Уэсли попытался перехватить меня и хоть немного успокоить, но я заорала на него, как никогда не орала в своей жизни, и вот это я отлично помню. Помню, как сестра Игнатиус наконец-то пришла в себя и раскрыла мне свои объятия. У нее было милое, печальное и старое-престарое лицо, гораздо старше, чем несколько минут назад, и это оказалось таким грустным, таким жалким зрелищем, что мне стало нестерпимо тяжело смотреть на нее.
— Тамара, ты должна меня выслушать… — сказала она, но я не могла ничего с собой поделать.

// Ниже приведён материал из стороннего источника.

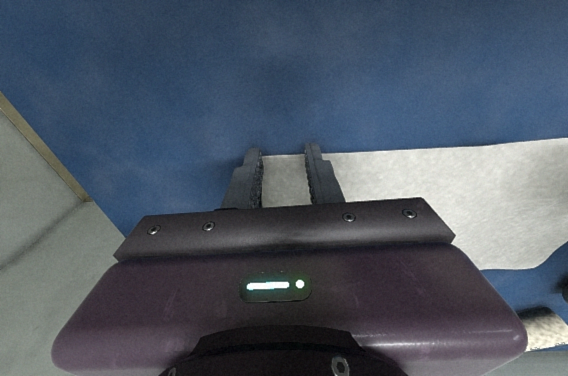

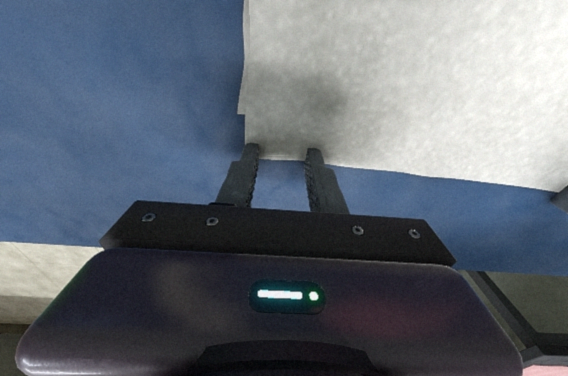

Заколотилась, увернулась от обоих и, помню, побежала, побежала очень быстро, все время слыша за спиной свое имя. Несколько раз я падала, и Уэсли догонял меня, хватал за руки. А я бежала все быстрее и быстрее, боясь, как бы он в самом деле не догнал меня. Не знаю, когда он остановился, когда решил отпустить меня, потому что я продолжала бежать, едва дыша и превозмогая боль в груди. Из глаз текли слезы и попадали мне на уши, потому что я быстро бежала и не давала им скатиться на щеки. Деревья остались позади, я была на дороге, когда услышала шум мотора и скрежет тормозов, а потом долгий гудок перекрыл все другие звуки, и я застыла на месте, буквально застыла на месте. У меня не было сомнений, что еще секунда — и я окажусь под колесами машины или меня ударит бампером и подкинет на лобовое стекло, но ничего такого не случилось. Вместо этого я почувствовала горячую решетку возле ноги, очень близко, совсем близко, однако сразу поняла, что она недостаточно близко. Открылась дверца, и до моего слуха донеслись мужские крики. Зачем он кричит? Я закрыла уши ладонями, все еще продолжая плакать и задыхаться от быстрого бега, как вдруг услышала свое имя. Потом еще и еще раз. Голос был злой, настойчивый, осуждающий. Словно я была в чем-то виновата.